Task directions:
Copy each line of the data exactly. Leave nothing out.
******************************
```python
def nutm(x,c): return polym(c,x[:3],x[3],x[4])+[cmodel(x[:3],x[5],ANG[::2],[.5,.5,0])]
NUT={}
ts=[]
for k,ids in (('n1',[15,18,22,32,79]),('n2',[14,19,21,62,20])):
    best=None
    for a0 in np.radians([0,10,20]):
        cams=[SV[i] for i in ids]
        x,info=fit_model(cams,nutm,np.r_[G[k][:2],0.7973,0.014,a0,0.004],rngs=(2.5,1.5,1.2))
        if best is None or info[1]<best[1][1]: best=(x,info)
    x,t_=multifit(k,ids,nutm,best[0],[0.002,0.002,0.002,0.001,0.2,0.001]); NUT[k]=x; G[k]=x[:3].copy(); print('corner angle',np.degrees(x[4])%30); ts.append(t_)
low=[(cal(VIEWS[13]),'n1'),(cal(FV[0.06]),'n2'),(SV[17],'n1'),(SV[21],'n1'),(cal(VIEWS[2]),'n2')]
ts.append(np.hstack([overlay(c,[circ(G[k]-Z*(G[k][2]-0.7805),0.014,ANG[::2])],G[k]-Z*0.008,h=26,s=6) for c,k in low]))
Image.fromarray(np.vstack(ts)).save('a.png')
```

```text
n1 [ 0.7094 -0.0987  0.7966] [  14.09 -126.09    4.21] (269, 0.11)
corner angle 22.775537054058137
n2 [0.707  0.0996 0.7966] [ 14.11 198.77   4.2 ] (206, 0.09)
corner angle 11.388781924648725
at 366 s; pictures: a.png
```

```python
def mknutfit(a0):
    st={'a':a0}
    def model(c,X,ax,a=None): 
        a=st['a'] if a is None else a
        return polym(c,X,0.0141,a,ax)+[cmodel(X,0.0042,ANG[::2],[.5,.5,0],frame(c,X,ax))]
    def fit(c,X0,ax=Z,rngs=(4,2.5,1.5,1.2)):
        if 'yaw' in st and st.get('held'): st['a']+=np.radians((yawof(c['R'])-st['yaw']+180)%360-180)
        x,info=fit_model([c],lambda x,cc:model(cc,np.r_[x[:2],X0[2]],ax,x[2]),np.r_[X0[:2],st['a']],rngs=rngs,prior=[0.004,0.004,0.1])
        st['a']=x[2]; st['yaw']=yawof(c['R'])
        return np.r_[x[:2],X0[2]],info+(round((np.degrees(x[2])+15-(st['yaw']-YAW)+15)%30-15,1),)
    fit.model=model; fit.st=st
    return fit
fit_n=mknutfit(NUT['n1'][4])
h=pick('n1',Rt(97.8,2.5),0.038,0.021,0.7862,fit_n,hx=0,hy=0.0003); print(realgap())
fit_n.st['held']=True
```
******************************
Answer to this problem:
```python
def nutm(x,c): return polym(c,x[:3],x[3],x[4])+[cmodel(x[:3],x[5],ANG[::2],[.5,.5,0])]
NUT={}
ts=[]
for k,ids in (('n1',[15,18,22,32,79]),('n2',[14,19,21,62,20])):
    best=None
    for a0 in np.radians([0,10,20]):
        cams=[SV[i] for i in ids]
        x,info=fit_model(cams,nutm,np.r_[G[k][:2],0.7973,0.014,a0,0.004],rngs=(2.5,1.5,1.2))
        if best is None or info[1]<best[1][1]: best=(x,info)
    x,t_=multifit(k,ids,nutm,best[0],[0.002,0.002,0.002,0.001,0.2,0.001]); NUT[k]=x; G[k]=x[:3].copy(); print('corner angle',np.degrees(x[4])%30); ts.append(t_)
low=[(cal(VIEWS[13]),'n1'),(cal(FV[0.06]),'n2'),(SV[17],'n1'),(SV[21],'n1'),(cal(VIEWS[2]),'n2')]
ts.append(np.hstack([overlay(c,[circ(G[k]-Z*(G[k][2]-0.7805),0.014,ANG[::2])],G[k]-Z*0.008,h=26,s=6) for c,k in low]))
Image.fromarray(np.vstack(ts)).save('a.png')
```

```text
n1 [ 0.7094 -0.0987  0.7966] [  14.09 -126.09    4.21] (269, 0.11)
corner angle 22.775537054058137
n2 [0.707  0.0996 0.7966] [ 14.11 198.77   4.2 ] (206, 0.09)
corner angle 11.388781924648725
at 366 s; pictures: a.png
```

```python
def mknutfit(a0):
    st={'a':a0}
    def model(c,X,ax,a=None): 
        a=st['a'] if a is None else a
        return polym(c,X,0.0141,a,ax)+[cmodel(X,0.0042,ANG[::2],[.5,.5,0],frame(c,X,ax))]
    def fit(c,X0,ax=Z,rngs=(4,2.5,1.5,1.2)):
        if 'yaw' in st and st.get('held'): st['a']+=np.radians((yawof(c['R'])-st['yaw']+180)%360-180)
        x,info=fit_model([c],lambda x,cc:model(cc,np.r_[x[:2],X0[2]],ax,x[2]),np.r_[X0[:2],st['a']],rngs=rngs,prior=[0.004,0.004,0.1])
        st['a']=x[2]; st['yaw']=yawof(c['R'])
        return np.r_[x[:2],X0[2]],info+(round((np.degrees(x[2])+15-(st['yaw']-YAW)+15)%30-15,1),)
    fit.model=model; fit.st=st
    return fit
fit_n=mknutfit(NUT['n1'][4])
h=pick('n1',Rt(97.8,2.5),0.038,0.021,0.7862,fit_n,hx=0,hy=0.0003); print(realgap())
fit_n.st['held']=True
```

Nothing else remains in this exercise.